6.3.3 Trace and Replay
Trace and replay introduced by [12] et al. reduces the total migration time up to 32% and downtime with 72%. This technique clearly outperforms the page cache technique reduction technique when it comes to downtime but the reverse is true for total migration time. Unlike the other methods, this introduces an overhead of 8% during the migration on the source machine in order to log all the events, and might increase the total migration time in certain cases as discussed in 3.3.4. The overhead incurred is similar to the page cache reduction technique on the source machine as opposed to on the destination. The trace and replay can also be combined with the technique develop in this thesis. The trace and replay algorithm begins by taking a checkpoint of the VM on the source host which is transferred to the destination host. Only after will it begin
recording and replaying. This checkpoint can combined with the page cache reduction technique to further reduce the total migration time.
6.3.4 SonicMigration with Paravirtualized Guests
Koto et al. [11] managed to reduce the total migration time up to 68%. The larger reduction in migration time compared to this thesis can be explained by that the ability of the kernel to communicate with the hypervisor, indicating what memory pages are unused or free in the guest VM. This information is not known in a fully virtualized environment since any allocation or dealloca- tion of memory within the guest cannot be known by the hypervisor.

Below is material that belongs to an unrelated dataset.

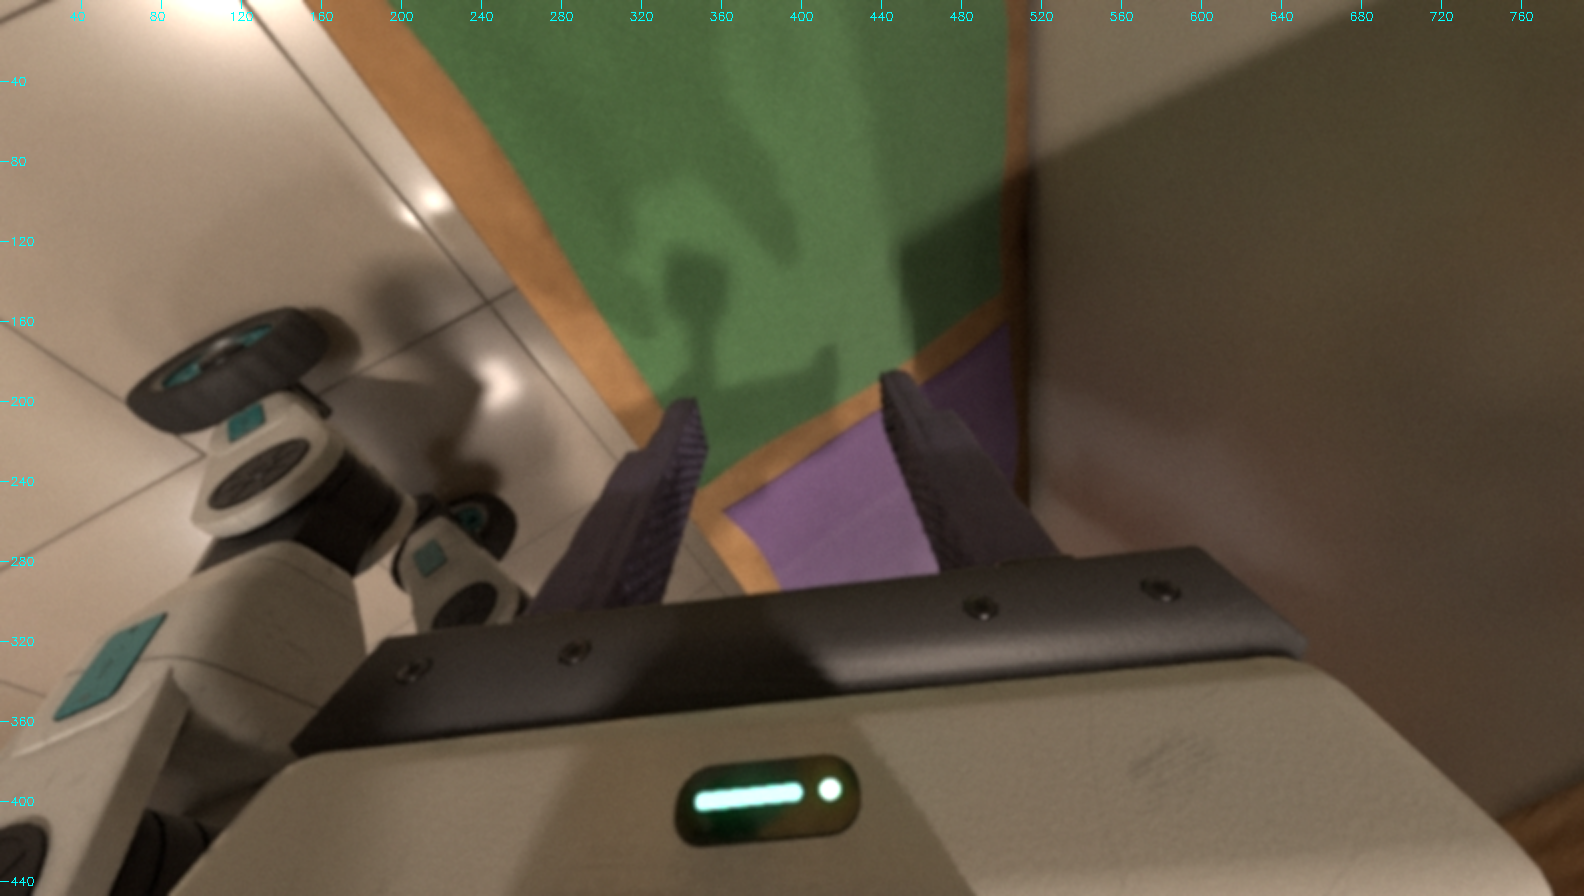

It is mentioned that a degradation occurs but it is not reported in any quantifiable way. However, since the page cache is invalidated, it is safe to assume that the degradation is larger than the page cache reduction technique presented here since this algorithm has to read all the page cache data from disk again.

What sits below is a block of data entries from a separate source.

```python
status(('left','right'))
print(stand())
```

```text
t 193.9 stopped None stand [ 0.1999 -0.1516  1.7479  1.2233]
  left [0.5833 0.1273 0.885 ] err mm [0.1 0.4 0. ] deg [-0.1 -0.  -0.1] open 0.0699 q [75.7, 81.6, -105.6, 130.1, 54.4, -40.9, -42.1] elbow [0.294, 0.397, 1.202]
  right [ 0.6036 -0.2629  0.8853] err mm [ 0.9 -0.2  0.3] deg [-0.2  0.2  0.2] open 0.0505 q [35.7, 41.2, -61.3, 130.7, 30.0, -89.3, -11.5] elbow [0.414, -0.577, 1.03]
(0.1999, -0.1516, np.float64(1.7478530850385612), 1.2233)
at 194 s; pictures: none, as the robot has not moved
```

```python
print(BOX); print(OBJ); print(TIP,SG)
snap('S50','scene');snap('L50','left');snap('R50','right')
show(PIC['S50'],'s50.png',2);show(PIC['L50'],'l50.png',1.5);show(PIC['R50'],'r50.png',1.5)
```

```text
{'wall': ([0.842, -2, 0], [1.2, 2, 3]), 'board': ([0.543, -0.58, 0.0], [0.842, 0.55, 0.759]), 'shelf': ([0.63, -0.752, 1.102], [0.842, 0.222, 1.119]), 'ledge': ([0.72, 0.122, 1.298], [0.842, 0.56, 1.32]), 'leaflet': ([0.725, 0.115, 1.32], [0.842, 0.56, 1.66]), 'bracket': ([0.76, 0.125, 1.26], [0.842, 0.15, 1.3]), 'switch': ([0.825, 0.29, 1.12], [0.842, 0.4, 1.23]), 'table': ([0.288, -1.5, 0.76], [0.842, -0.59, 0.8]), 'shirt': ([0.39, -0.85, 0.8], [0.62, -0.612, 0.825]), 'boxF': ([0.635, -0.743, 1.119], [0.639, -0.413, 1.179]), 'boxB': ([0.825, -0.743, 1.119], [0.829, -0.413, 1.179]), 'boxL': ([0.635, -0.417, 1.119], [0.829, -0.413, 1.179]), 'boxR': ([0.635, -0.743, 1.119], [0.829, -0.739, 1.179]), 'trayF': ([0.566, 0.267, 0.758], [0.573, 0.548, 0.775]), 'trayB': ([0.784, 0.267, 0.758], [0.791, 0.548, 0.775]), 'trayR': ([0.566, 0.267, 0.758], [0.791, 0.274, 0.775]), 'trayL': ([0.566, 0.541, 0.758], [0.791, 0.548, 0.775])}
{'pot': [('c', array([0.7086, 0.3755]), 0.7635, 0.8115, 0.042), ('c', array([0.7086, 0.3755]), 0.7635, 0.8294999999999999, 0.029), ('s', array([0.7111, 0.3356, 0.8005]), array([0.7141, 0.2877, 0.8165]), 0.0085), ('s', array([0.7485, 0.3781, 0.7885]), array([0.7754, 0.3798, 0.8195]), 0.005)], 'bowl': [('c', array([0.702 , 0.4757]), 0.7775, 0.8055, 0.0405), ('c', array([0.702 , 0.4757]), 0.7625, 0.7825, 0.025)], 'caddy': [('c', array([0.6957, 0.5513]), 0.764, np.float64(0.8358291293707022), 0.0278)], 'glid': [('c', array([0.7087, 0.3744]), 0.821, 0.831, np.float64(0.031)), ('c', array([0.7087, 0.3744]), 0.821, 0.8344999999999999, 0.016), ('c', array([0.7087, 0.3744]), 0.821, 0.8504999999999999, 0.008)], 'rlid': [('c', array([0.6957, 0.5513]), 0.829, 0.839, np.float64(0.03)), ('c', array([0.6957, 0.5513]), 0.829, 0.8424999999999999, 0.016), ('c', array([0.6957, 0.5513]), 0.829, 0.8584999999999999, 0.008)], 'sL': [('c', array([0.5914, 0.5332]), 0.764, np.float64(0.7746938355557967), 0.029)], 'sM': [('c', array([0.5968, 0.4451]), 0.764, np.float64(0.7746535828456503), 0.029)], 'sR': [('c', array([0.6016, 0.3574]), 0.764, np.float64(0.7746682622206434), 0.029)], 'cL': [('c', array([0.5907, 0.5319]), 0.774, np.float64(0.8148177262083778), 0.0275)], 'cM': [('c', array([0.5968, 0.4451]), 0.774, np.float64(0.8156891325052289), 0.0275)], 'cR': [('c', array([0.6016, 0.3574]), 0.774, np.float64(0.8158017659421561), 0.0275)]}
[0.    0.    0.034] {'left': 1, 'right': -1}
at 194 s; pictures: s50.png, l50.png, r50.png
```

7 Conclusion and Future Work
7.1 Conclusions
In this work, a solution has been proposed and implemented to efficiently mi- grate virtual machines. This method uses techniques from work on optimized checkpoints and efficient restoration of virtual machines applied to live migra- tion. An efficient migration time is achieved only by sending a critical set of memory pages over the network which are not present on disk. The discarded pages are loaded in the background while the VM is resumed on the new host.
Accesses to pages that are not yet loaded are intercepted by the hypervisor with a page fault mechanism. The technique presented decreases the total migration time by 44% on average. There are still issues that require to be solved with this approach, and they are discussed in the next section. This reduction in total migration time can assist data centers to more efficiently utilize power man- agement, proactive fault tolerance, and load balancing capabilities of virtual machine live migration.
7.2 Future Work
Future work includes exploring various strategies to improve upon this work.
Reading from disk simultaneously at the destination, while the migration is occurring can implemented to reduce the degradation once the guest resumes.
This requires that write-after-read hazards be handled properly. Currently, the pfn to sec map records a mapping between the PFN and disk sector before the write request has been written to disk. This may create write-after-read race conditions during the live migration. Consider the following scenario. The source host receives a request to write to sector x which is recorded in the pfn to sec map. This pfn to sec map is transmitted to the destination which reads sector x from disk before the source has written write request data. This will cause the destination to read invalid data. Thus, to solve this, the mapping in the pfn to sec map should only be recorded after the write has been com- mitted to disk. Asynchronous I/O presents a problem with caching on any level in the source or the destination. An appropriate solution would be to flush all outstanding writes when the migration begins and then only track read requests to avoid the destination from reading inconsistent data.